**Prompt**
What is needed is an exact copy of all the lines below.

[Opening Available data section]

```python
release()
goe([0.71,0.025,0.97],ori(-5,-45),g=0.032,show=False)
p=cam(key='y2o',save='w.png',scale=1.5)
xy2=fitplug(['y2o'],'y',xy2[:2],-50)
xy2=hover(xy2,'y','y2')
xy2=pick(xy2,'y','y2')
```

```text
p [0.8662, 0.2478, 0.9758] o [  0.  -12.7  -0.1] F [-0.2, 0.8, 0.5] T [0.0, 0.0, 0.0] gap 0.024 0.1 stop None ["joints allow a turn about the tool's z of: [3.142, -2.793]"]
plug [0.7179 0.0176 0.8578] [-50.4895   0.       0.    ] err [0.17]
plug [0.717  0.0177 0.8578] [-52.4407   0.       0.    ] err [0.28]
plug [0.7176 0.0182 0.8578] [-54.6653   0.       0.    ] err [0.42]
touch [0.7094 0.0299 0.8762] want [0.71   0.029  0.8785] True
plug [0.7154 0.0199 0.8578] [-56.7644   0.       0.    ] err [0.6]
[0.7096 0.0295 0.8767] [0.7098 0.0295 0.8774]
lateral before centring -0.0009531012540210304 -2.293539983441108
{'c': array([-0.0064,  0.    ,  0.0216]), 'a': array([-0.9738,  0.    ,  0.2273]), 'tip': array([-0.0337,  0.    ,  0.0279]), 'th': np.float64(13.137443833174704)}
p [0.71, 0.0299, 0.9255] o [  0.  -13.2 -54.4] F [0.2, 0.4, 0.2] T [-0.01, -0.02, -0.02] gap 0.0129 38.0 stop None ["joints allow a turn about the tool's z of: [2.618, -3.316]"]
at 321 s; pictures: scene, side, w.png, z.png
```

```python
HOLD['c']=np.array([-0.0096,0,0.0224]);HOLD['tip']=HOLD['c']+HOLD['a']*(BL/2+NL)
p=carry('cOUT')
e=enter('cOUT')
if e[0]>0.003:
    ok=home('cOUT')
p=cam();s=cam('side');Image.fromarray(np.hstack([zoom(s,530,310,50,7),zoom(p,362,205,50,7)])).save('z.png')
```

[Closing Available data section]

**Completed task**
```python
release()
goe([0.71,0.025,0.97],ori(-5,-45),g=0.032,show=False)
p=cam(key='y2o',save='w.png',scale=1.5)
xy2=fitplug(['y2o'],'y',xy2[:2],-50)
xy2=hover(xy2,'y','y2')
xy2=pick(xy2,'y','y2')
```

```text
p [0.8662, 0.2478, 0.9758] o [  0.  -12.7  -0.1] F [-0.2, 0.8, 0.5] T [0.0, 0.0, 0.0] gap 0.024 0.1 stop None ["joints allow a turn about the tool's z of: [3.142, -2.793]"]
plug [0.7179 0.0176 0.8578] [-50.4895   0.       0.    ] err [0.17]
plug [0.717  0.0177 0.8578] [-52.4407   0.       0.    ] err [0.28]
plug [0.7176 0.0182 0.8578] [-54.6653   0.       0.    ] err [0.42]
touch [0.7094 0.0299 0.8762] want [0.71   0.029  0.8785] True
plug [0.7154 0.0199 0.8578] [-56.7644   0.       0.    ] err [0.6]
[0.7096 0.0295 0.8767] [0.7098 0.0295 0.8774]
lateral before centring -0.0009531012540210304 -2.293539983441108
{'c': array([-0.0064,  0.    ,  0.0216]), 'a': array([-0.9738,  0.    ,  0.2273]), 'tip': array([-0.0337,  0.    ,  0.0279]), 'th': np.float64(13.137443833174704)}
p [0.71, 0.0299, 0.9255] o [  0.  -13.2 -54.4] F [0.2, 0.4, 0.2] T [-0.01, -0.02, -0.02] gap 0.0129 38.0 stop None ["joints allow a turn about the tool's z of: [2.618, -3.316]"]
at 321 s; pictures: scene, side, w.png, z.png
```

```python
HOLD['c']=np.array([-0.0096,0,0.0224]);HOLD['tip']=HOLD['c']+HOLD['a']*(BL/2+NL)
p=carry('cOUT')
e=enter('cOUT')
if e[0]>0.003:
    ok=home('cOUT')
p=cam();s=cam('side');Image.fromarray(np.hstack([zoom(s,530,310,50,7),zoom(p,362,205,50,7)])).save('z.png')
```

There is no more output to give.